Ежиков вдруг смутился и, как провинившийся школьник, опустился на стул.
Архип все время преспокойно тянул чай (боже, сколько он опорожнил чашек!), отдувался и отирал платком пот, изредка насмешливо покачивая своею огненно-рыжей головою. После того как Серафим Николаич умолк, он шумно и наскоро высосал последнюю каплю чая с блюдечка и произнес, обращаясь ко мне:
- Насчет лунок - это он верно. Народ глуп. Народ сказывает, что за морем лунки накопаны, одна подле другой, и на закате и на восходе… Вот в эти лунки солнце и хоронится на ночь. Знамо, брешут!
- Это верно, что брешут, - согласился я, - как же солнце может прятаться в лунки, коли оно наутро совсем с другой стороны выходит?
- А уж это планида! - развел руками Архип.
- Что за слово такое! - с негодованием вскрикнул Ежиков и, как ужаленный, вскочил со стула, - ну, что это за планида, скажи, сделай милость?
- Вона! известно что - произволение!
На этот раз развел руками Ежиков.
- Вы ведь что думаете, - обратился он ко мне, - ведь он говорит теперь: "Народ глуп", - но знаете ли, я положительно уверен, что сам он в эти "лунки" верит и ничем вы его с них не собьете… О, ни за что не собьете!.. И это, знаете, просто ужасно… Ужасно!.. - Он опять скорыми и частыми шажками заходил по комнате и порывисто задергал свою бородку…
Архип не сразу ответил. Он сначала встал, степенно помолился, поблагодарил "за чай, за сахар" и, уж выходя из комнаты, небрежно проронил:
- Уж как ты там хошь, Миколаич, а земле тоже вертеться не приходится. Это уж прямо надо сказать. Это ведь, паря, не веретено!..
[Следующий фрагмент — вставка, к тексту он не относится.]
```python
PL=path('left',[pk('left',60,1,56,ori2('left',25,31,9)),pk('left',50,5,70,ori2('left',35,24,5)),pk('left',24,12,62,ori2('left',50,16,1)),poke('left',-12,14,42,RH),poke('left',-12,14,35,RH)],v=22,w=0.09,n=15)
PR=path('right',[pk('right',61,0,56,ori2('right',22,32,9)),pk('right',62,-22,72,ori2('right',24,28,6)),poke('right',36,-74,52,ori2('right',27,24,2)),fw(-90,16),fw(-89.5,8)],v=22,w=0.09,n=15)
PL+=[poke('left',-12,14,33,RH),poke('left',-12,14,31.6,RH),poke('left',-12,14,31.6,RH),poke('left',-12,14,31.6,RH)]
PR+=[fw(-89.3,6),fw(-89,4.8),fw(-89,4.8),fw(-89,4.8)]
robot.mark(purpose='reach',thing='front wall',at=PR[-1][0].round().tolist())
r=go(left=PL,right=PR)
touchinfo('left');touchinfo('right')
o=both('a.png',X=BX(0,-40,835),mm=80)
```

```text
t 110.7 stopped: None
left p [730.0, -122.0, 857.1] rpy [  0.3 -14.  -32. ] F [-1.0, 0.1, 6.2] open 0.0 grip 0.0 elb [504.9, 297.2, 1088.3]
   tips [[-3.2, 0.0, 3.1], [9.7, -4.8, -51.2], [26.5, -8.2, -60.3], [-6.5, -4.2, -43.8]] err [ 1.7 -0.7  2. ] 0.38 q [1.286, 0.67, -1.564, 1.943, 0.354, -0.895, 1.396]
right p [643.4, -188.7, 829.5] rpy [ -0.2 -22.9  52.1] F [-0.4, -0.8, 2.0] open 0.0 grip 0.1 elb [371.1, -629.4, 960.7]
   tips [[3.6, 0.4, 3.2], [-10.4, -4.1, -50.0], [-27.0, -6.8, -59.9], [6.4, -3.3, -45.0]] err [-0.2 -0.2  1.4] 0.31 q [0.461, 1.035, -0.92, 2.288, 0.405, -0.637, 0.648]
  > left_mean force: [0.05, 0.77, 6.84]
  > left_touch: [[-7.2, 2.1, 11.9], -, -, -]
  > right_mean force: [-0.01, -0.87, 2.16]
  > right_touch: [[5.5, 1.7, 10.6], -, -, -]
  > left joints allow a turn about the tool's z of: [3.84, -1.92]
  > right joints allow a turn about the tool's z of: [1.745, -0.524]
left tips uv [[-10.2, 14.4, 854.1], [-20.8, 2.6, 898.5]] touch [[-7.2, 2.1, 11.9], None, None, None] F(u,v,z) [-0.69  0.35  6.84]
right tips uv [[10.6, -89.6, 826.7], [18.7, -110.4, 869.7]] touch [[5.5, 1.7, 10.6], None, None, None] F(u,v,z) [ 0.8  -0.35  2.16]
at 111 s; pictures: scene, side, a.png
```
Впрочем, Архип не придавал, по-видимому, особого значения солнечной системе, ибо разговор о ней поддерживал вяло. Далеко не с таким интересом, как вопрос о "братьх" и "енаральстве".
- Видите, видите! - возмущался Серафим Николаич неуважением Архипа к авторитету "Коперников, Галилеев и Ньютонов".
По уходе Архипа и после того как Ежиков почти совершенно уже успокоился, я полюбопытствовал узнать, в чем же видит он raison detre своего проживания в деревне, если деревня эта остается совершенно чужда ему, как вместилищу "драгоценных знаний".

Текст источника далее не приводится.